The anatomic position of the liver confers to this organ a central role in the regulation of nutrient absorption, handling, and redistribution. Consequently, it also has a key role in glucose homeostasis, being able to trap or liberate either stored or newly synthesized glucose, functions which are under the control of many mechanisms and more particularly insulin, to which it is exquisitely sensitive. The quantity and quality of absorbed food closely determines hepatic insulin sensitivity. Visceral fat also directly influences these processes. The liver also exchanges information with peripheral organs, notably skeletal muscle, in an ongoing manner. Excess calories from sugars or lipids, and also from qualitative alimentary components, eg, trans fatty acids and high fructose, directly induce hepatic inflammation and/or oxidative stress and hepatic steatosis. It is now clear that a large proportion of prediabetic individuals have excessive fat accumulation in the liver, a situation which can be detected easily by measuring plasma hepatic enzymes or ultrasound imaging of the liver.

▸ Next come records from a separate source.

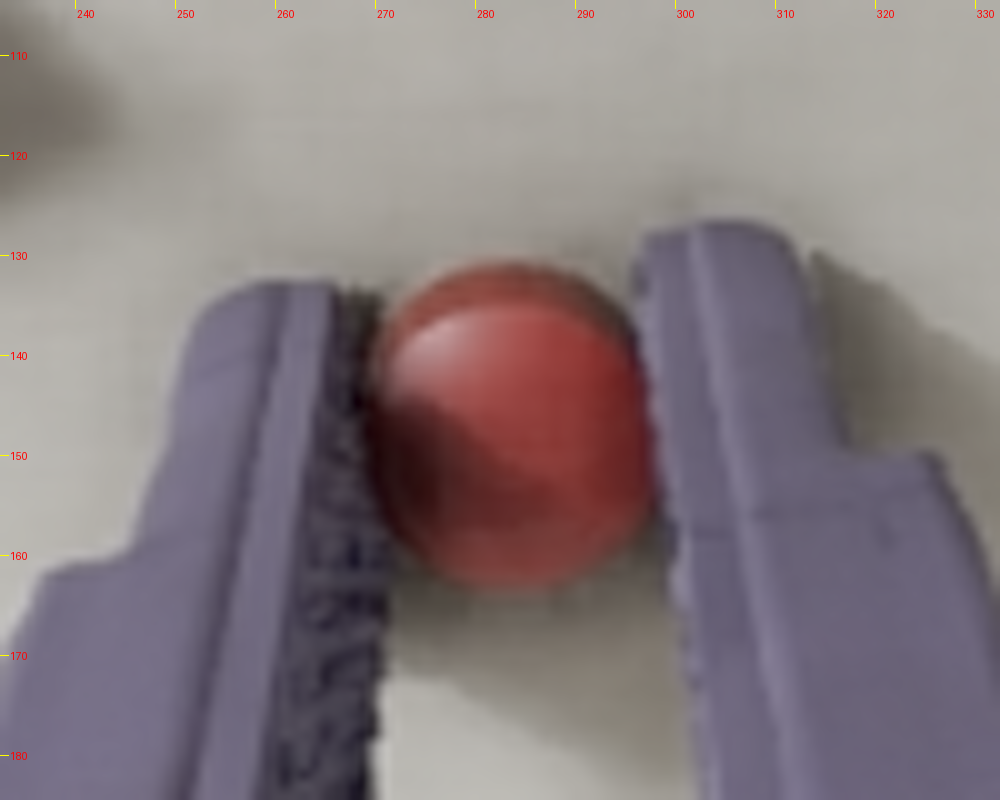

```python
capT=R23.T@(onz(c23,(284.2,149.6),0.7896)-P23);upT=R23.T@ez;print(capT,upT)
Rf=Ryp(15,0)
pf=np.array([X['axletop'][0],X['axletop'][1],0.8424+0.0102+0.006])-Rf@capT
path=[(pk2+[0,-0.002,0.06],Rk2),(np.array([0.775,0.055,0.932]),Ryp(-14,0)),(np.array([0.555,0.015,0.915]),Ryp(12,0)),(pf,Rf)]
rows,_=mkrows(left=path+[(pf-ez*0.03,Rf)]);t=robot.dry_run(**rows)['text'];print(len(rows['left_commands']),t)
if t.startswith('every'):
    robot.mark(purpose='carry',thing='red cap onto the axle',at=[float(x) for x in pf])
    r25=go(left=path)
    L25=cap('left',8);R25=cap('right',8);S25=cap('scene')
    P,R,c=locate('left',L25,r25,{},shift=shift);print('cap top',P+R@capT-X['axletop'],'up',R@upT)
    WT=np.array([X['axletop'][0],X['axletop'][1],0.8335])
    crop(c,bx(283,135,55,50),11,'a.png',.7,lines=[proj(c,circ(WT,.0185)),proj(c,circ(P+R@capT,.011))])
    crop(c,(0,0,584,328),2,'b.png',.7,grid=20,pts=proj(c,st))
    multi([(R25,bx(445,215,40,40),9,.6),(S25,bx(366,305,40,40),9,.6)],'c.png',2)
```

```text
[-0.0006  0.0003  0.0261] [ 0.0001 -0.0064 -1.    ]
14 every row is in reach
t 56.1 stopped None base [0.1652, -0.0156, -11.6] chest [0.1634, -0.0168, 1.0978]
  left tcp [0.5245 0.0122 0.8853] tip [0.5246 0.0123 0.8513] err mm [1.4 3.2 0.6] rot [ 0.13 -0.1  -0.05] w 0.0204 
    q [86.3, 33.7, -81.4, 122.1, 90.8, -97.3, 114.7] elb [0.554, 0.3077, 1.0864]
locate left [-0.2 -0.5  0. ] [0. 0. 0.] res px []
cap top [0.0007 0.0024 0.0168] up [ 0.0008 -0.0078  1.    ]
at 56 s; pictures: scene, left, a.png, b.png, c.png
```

Liberation by the liver of inflammatory factors, products of oxidative stress, and triglycerides impacts the vascular system, notably the heart. Therapeutic prevention can be achieved by insulin sensitizers (mainly metformin) and possibly the statins and vitamin D. However, the long-term efficacy of these treatments remains to be demonstrated. The recent recognition of increased intestinal permeability (leaky gut), which enables access of unfavorable gut factors to the liver, is another very promising therapeutic strategy, either by eating pro/prebiotics or by administering treatments specifically dedicated to blocking intestinal permeability.